Everyone settle down. It might take a few days for the dust to settle, but Friday does not an apocalypse make.

The DJIA had a horrible day Friday, losing 318 points and experiencing its first back-to-back declines of more than 1 percent since April 2012. The S&P 500 (NYSE: SPY) got slammed for a loss of more than 2 percent (2.09 percent to be exact), which was the worst day since June and the league-leading Midcaps (NYSE: MDY) and Small caps (NYSE: IWM) were smoked for losses of more than 2.5 percent.

What is there to say about Friday’s market freak out, other than the massive sell-off is a prime example of the herd mentality existent in the market. Does Friday mean anything? Of course it does, in the near term, but in the longer term, not really. Before dealing with that, though, let’s look at what prompted the first few buffalo to run.

  • The Turkish lira sank to a record low against the dollar for a ninth straight session, this despite the fact that the country’s central bank had intervened in the FX market. In addition, the South African rand fell to levels not seen since 2008, Ukraine’s currency dropped to a four-year low, and the Brazilian real hit five-month lows.

The above is nothing new. The market has been all in a tizzy about the emerging markets before. It is as good a reason as any for the market to take needed break. Remember, even though such large-scale stampedes inspire fear when the earth shakes and a colossal cloud of dust blots out the sun, from time to time, the herd loses its collective cool and, well, runs right off a cliff en masse.

  • If this sounds familiar, it should. Recall that in June of last year, traders freaked out about the potential for another emerging markets crisis/contagion. The worries slammed the S&P for a loss of 2.5 percent that day. However, that potential crisis faded before it even got started and stocks immediately reversed higher in the ensuing week.

Again, Friday’s sell-off happens now and then, and it should. I might not like it because my personal portfolio takes a hit, but I understand the market has to continually rebuild the layers underneath so it can go higher on a firmer foundation.

  • As ugly as the past couple of days have been, the market has bounced out of this situation and back into a bullish trend before. In fact, it’s happened three times within the past eight months.
  • While the headlines look terrifying, this isn’t the end of the world. It’s not even the end of the bull market. It’s just the end of a pretty good leg of the bull market, and a well-deserved break for stocks.
  • News outlets make more money when they can make a huge deal out of a relatively minor event … Don’t take everything you hear to heart. To the media, a 7% selloff is a financial apocalypse. To regular investors like you and me, a 7% correction is just part of the game.

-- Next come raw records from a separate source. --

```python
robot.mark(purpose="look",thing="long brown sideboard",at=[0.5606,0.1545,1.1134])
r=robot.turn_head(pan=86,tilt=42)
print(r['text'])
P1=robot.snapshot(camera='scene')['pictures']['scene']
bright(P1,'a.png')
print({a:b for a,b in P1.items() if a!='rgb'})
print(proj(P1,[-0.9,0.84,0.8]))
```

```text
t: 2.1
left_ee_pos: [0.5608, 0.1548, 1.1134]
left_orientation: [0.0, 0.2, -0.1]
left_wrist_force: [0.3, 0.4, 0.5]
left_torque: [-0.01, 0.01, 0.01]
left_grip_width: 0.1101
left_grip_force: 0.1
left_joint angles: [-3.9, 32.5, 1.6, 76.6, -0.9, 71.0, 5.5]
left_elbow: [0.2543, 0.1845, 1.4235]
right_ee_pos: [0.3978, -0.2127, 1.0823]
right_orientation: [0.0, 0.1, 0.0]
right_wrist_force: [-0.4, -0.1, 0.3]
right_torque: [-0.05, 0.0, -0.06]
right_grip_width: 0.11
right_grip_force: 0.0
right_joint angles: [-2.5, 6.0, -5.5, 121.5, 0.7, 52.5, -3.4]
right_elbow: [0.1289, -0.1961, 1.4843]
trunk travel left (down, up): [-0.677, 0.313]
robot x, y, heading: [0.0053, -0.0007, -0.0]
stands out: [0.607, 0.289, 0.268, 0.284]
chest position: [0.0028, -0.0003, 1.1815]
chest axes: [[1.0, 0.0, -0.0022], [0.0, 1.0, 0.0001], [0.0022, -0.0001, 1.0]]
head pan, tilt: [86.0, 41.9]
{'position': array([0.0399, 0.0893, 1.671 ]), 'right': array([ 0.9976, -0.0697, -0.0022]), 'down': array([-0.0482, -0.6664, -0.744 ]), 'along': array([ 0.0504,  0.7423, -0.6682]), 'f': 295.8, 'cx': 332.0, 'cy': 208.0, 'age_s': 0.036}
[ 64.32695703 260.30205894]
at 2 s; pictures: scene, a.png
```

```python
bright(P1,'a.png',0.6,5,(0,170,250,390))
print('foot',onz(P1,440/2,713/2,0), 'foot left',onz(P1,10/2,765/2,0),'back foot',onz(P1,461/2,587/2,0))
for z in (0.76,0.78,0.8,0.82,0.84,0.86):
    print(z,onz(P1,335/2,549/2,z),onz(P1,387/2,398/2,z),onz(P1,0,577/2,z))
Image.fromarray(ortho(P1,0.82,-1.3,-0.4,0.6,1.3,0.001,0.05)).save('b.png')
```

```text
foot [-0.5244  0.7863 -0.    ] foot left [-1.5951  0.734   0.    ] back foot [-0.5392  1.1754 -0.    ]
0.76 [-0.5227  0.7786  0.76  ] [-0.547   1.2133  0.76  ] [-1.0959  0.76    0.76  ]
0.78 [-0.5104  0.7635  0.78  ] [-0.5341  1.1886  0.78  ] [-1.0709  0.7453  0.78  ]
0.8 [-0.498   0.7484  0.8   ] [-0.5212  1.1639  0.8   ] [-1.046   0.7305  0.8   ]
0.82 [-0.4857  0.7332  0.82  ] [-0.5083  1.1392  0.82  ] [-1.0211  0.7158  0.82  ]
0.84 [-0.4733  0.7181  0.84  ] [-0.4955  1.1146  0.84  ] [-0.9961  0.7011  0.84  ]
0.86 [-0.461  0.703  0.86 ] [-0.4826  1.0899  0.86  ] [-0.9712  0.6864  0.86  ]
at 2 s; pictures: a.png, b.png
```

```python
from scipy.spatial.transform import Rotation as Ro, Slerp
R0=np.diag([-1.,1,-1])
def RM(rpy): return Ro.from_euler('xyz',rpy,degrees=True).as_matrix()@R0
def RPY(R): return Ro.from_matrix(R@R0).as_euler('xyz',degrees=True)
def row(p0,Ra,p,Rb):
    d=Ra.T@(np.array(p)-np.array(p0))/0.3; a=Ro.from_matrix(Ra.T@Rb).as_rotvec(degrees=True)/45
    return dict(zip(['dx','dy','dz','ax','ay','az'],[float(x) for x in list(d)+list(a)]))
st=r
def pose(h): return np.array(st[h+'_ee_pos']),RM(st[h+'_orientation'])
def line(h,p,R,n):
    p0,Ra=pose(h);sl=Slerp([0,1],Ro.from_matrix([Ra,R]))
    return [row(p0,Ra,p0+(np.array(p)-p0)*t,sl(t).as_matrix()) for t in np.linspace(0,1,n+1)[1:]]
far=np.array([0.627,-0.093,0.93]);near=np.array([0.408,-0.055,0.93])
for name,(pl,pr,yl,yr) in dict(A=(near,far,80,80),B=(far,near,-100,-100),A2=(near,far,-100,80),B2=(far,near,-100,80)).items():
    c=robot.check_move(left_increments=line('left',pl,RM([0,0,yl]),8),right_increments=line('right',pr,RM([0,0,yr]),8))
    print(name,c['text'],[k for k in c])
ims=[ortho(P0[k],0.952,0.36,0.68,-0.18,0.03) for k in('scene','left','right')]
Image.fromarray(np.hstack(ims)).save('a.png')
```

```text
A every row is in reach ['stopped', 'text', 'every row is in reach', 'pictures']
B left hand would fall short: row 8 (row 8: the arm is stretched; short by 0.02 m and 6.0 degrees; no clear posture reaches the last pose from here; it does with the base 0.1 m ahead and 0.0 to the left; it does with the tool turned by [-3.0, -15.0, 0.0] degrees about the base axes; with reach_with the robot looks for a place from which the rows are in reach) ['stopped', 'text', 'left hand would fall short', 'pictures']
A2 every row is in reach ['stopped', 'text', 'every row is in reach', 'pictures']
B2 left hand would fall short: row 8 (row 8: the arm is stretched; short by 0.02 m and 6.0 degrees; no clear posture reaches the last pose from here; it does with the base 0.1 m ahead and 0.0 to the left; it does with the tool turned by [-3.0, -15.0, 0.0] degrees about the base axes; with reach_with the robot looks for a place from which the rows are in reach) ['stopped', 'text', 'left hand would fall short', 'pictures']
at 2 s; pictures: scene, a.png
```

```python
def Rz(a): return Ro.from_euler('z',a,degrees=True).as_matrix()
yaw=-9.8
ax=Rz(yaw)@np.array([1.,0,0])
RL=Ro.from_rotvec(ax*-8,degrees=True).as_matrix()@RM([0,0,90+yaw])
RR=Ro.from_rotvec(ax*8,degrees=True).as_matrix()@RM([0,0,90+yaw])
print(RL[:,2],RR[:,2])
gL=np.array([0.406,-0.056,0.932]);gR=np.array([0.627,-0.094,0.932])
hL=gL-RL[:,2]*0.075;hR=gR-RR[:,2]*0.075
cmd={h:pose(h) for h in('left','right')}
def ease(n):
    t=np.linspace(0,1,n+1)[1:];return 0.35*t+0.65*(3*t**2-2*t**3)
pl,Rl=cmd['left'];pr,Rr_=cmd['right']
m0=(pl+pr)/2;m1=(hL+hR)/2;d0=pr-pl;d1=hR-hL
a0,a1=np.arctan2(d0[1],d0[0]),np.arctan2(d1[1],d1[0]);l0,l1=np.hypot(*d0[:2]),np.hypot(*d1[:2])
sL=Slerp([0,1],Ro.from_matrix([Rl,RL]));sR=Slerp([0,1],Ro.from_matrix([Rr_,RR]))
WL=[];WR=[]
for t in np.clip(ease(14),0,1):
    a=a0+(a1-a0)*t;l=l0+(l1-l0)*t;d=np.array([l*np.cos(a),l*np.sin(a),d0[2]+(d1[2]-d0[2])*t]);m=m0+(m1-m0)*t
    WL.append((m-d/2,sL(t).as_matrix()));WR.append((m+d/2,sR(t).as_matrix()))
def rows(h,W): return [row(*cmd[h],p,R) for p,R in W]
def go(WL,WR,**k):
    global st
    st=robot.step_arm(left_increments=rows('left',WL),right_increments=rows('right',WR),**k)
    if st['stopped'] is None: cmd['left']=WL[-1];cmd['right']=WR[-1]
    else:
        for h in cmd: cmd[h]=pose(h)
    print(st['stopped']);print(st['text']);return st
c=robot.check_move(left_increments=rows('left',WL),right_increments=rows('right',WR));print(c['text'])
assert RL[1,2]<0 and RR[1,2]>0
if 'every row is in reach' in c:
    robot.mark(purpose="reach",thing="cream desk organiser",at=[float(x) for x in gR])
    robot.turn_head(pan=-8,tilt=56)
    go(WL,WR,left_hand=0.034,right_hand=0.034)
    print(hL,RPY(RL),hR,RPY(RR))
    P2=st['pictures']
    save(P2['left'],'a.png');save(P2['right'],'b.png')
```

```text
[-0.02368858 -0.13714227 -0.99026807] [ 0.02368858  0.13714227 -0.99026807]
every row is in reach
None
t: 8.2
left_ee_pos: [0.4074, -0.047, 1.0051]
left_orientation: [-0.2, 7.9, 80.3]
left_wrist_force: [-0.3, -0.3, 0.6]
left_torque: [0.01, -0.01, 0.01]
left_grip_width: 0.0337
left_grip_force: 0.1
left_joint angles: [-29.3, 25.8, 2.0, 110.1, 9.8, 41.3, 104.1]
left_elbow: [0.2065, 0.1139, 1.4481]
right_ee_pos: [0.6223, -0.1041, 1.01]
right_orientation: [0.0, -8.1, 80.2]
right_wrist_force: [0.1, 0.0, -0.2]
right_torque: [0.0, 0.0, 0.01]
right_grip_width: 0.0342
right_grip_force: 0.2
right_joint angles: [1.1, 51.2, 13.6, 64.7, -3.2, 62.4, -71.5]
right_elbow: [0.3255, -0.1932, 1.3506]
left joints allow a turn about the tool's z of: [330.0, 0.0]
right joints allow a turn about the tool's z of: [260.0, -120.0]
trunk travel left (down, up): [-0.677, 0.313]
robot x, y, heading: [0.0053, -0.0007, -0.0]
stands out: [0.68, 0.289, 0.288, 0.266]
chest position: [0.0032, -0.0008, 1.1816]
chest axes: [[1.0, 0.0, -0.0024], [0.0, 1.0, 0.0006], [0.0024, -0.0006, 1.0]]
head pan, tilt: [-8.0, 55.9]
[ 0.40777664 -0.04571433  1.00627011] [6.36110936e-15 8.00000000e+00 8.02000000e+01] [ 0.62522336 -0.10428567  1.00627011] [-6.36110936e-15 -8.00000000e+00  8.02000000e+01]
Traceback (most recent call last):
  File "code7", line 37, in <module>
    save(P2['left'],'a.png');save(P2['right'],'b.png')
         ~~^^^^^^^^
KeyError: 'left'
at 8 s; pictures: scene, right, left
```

Yes, Friday was a huge day in the market, and, yes, the market has been set back a peg or two, and, yes, my guess is most folks took some kind of loss, but avert your eyes and ears from the doomsayers coming down from the hills to preach in the streets. They have latched onto Friday as their vindication, their “I told you so” moment.  

  • While the carnage has been real this past week, market internals remain very solid and should lead to much higher prices after the weakness ends. The markers typically seen when a bull market ends are simply not there at this time and they will take weeks, months or even quarters to appear.

Okay, so the above is just another writer’s opinion about the future of the market, but it is one I share because I too see the internals are still solid. The fundamentals have not changed since Friday, or Thursday for that matter, which is when the big sell-off began.

  • Caterpillar expects economic growth to pick up in the world’s developing economies in 2014.

Here is another thought for you to consider as the market roils and boils its way through a correction. Keep in mind when reading the excerpt below, one of the most troublesome underlying fundamental problems for both business and government arising from the Great Collapse was the issue of underfunded pensions. These behemoth weights hung like titanic anchors around the necks of these enterprises. Underfunded pensions have been one large reason companies and governments on all levels have been hoarding cash.

  • Large companies’ pension plans are reporting among their best returns on record in 2013, dramatically closing funding gaps that had opened up because of losses in the 2008-2009 stock market collapse, and as government bond yields sank. All told, companies in the S&P 500 saw an aggregate improvement of more than $300 billion in their pension plans, a gain that brought assets to around 93 percent of expected obligations, according to International Strategy & Investment, a New York research firm.

Go on, get out and have a good day. The market will unfold with or without you watching it. Tomorrow, check in, and get a feel. When you think the herd has settled down, pick the surviving bulls and run with them. My guess is they will head back up the hill to feed on the green grass again.